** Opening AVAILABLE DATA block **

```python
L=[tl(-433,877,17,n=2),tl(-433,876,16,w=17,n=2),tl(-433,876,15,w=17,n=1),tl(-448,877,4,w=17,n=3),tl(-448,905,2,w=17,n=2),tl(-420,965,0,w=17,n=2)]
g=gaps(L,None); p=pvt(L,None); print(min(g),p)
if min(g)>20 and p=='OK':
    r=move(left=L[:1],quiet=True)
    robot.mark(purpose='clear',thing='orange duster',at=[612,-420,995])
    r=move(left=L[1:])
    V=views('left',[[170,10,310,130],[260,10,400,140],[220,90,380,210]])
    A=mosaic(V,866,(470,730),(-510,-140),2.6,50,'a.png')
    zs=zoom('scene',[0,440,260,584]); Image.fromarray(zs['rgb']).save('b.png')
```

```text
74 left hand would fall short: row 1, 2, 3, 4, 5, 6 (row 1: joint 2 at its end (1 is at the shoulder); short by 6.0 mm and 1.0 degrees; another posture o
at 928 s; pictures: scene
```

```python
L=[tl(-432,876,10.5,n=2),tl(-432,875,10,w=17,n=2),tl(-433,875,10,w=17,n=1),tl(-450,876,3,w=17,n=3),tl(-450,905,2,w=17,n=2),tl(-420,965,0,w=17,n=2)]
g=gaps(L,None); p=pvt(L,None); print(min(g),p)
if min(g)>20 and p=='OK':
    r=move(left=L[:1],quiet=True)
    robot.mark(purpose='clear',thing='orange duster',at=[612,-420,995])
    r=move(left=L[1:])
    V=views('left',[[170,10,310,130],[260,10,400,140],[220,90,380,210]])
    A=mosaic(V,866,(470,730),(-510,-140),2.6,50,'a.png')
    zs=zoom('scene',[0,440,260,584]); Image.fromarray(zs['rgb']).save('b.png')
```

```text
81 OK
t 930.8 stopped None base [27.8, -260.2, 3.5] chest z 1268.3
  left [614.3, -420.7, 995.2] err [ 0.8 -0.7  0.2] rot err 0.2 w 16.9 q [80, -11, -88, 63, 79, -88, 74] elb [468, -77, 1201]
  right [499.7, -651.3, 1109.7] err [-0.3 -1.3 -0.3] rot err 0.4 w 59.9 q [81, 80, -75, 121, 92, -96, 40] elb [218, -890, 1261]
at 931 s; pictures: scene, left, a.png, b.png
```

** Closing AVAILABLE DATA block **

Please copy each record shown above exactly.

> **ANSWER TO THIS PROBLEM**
```python
L=[tl(-433,877,17,n=2),tl(-433,876,16,w=17,n=2),tl(-433,876,15,w=17,n=1),tl(-448,877,4,w=17,n=3),tl(-448,905,2,w=17,n=2),tl(-420,965,0,w=17,n=2)]
g=gaps(L,None); p=pvt(L,None); print(min(g),p)
if min(g)>20 and p=='OK':
    r=move(left=L[:1],quiet=True)
    robot.mark(purpose='clear',thing='orange duster',at=[612,-420,995])
    r=move(left=L[1:])
    V=views('left',[[170,10,310,130],[260,10,400,140],[220,90,380,210]])
    A=mosaic(V,866,(470,730),(-510,-140),2.6,50,'a.png')
    zs=zoom('scene',[0,440,260,584]); Image.fromarray(zs['rgb']).save('b.png')
```

```text
74 left hand would fall short: row 1, 2, 3, 4, 5, 6 (row 1: joint 2 at its end (1 is at the shoulder); short by 6.0 mm and 1.0 degrees; another posture o
at 928 s; pictures: scene
```

```python
L=[tl(-432,876,10.5,n=2),tl(-432,875,10,w=17,n=2),tl(-433,875,10,w=17,n=1),tl(-450,876,3,w=17,n=3),tl(-450,905,2,w=17,n=2),tl(-420,965,0,w=17,n=2)]
g=gaps(L,None); p=pvt(L,None); print(min(g),p)
if min(g)>20 and p=='OK':
    r=move(left=L[:1],quiet=True)
    robot.mark(purpose='clear',thing='orange duster',at=[612,-420,995])
    r=move(left=L[1:])
    V=views('left',[[170,10,310,130],[260,10,400,140],[220,90,380,210]])
    A=mosaic(V,866,(470,730),(-510,-140),2.6,50,'a.png')
    zs=zoom('scene',[0,440,260,584]); Image.fromarray(zs['rgb']).save('b.png')
```

```text
81 OK
t 930.8 stopped None base [27.8, -260.2, 3.5] chest z 1268.3
  left [614.3, -420.7, 995.2] err [ 0.8 -0.7  0.2] rot err 0.2 w 16.9 q [80, -11, -88, 63, 79, -88, 74] elb [468, -77, 1201]
  right [499.7, -651.3, 1109.7] err [-0.3 -1.3 -0.3] rot err 0.4 w 59.9 q [81, 80, -75, 121, 92, -96, 40] elb [218, -890, 1261]
at 931 s; pictures: scene, left, a.png, b.png
```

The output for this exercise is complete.